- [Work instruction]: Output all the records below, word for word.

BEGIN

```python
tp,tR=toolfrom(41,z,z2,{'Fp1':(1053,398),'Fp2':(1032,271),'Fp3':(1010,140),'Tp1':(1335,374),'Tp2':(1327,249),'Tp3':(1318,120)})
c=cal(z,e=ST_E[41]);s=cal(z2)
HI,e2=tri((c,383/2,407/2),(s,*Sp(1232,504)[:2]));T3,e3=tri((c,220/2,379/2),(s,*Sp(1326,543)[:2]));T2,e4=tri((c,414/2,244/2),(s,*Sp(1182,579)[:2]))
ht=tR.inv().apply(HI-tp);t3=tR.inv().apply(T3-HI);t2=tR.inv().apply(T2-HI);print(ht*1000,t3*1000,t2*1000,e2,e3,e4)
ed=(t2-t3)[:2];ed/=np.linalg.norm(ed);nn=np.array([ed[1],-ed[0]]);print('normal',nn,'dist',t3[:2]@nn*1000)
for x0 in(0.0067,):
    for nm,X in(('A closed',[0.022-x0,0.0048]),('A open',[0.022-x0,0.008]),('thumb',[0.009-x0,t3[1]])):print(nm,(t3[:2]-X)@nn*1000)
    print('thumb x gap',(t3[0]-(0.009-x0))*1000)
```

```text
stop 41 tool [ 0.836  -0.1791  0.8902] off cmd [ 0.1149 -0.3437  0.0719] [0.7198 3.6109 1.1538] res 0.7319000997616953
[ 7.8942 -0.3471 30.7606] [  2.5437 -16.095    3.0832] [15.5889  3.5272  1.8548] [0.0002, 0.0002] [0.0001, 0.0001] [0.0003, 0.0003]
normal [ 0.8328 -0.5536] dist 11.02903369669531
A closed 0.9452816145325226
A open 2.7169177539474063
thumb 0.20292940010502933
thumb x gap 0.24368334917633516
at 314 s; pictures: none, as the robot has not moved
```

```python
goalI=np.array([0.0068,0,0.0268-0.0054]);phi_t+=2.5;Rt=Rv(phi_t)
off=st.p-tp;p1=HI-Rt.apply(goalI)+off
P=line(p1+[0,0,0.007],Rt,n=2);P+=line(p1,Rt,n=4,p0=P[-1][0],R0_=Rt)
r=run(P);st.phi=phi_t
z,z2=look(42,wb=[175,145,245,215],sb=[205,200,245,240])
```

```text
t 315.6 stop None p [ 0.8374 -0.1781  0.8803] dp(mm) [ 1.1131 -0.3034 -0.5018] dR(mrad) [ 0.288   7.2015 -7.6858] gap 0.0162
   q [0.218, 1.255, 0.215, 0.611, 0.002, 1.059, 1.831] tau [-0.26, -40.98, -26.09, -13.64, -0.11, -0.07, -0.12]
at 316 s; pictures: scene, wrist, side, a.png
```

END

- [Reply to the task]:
```python
tp,tR=toolfrom(41,z,z2,{'Fp1':(1053,398),'Fp2':(1032,271),'Fp3':(1010,140),'Tp1':(1335,374),'Tp2':(1327,249),'Tp3':(1318,120)})
c=cal(z,e=ST_E[41]);s=cal(z2)
HI,e2=tri((c,383/2,407/2),(s,*Sp(1232,504)[:2]));T3,e3=tri((c,220/2,379/2),(s,*Sp(1326,543)[:2]));T2,e4=tri((c,414/2,244/2),(s,*Sp(1182,579)[:2]))
ht=tR.inv().apply(HI-tp);t3=tR.inv().apply(T3-HI);t2=tR.inv().apply(T2-HI);print(ht*1000,t3*1000,t2*1000,e2,e3,e4)
ed=(t2-t3)[:2];ed/=np.linalg.norm(ed);nn=np.array([ed[1],-ed[0]]);print('normal',nn,'dist',t3[:2]@nn*1000)
for x0 in(0.0067,):
    for nm,X in(('A closed',[0.022-x0,0.0048]),('A open',[0.022-x0,0.008]),('thumb',[0.009-x0,t3[1]])):print(nm,(t3[:2]-X)@nn*1000)
    print('thumb x gap',(t3[0]-(0.009-x0))*1000)
```

```text
stop 41 tool [ 0.836  -0.1791  0.8902] off cmd [ 0.1149 -0.3437  0.0719] [0.7198 3.6109 1.1538] res 0.7319000997616953
[ 7.8942 -0.3471 30.7606] [  2.5437 -16.095    3.0832] [15.5889  3.5272  1.8548] [0.0002, 0.0002] [0.0001, 0.0001] [0.0003, 0.0003]
normal [ 0.8328 -0.5536] dist 11.02903369669531
A closed 0.9452816145325226
A open 2.7169177539474063
thumb 0.20292940010502933
thumb x gap 0.24368334917633516
at 314 s; pictures: none, as the robot has not moved
```

```python
goalI=np.array([0.0068,0,0.0268-0.0054]);phi_t+=2.5;Rt=Rv(phi_t)
off=st.p-tp;p1=HI-Rt.apply(goalI)+off
P=line(p1+[0,0,0.007],Rt,n=2);P+=line(p1,Rt,n=4,p0=P[-1][0],R0_=Rt)
r=run(P);st.phi=phi_t
z,z2=look(42,wb=[175,145,245,215],sb=[205,200,245,240])
```

```text
t 315.6 stop None p [ 0.8374 -0.1781  0.8803] dp(mm) [ 1.1131 -0.3034 -0.5018] dR(mrad) [ 0.288   7.2015 -7.6858] gap 0.0162
   q [0.218, 1.255, 0.215, 0.611, 0.002, 1.059, 1.831] tau [-0.26, -40.98, -26.09, -13.64, -0.11, -0.07, -0.12]
at 316 s; pictures: scene, wrist, side, a.png
```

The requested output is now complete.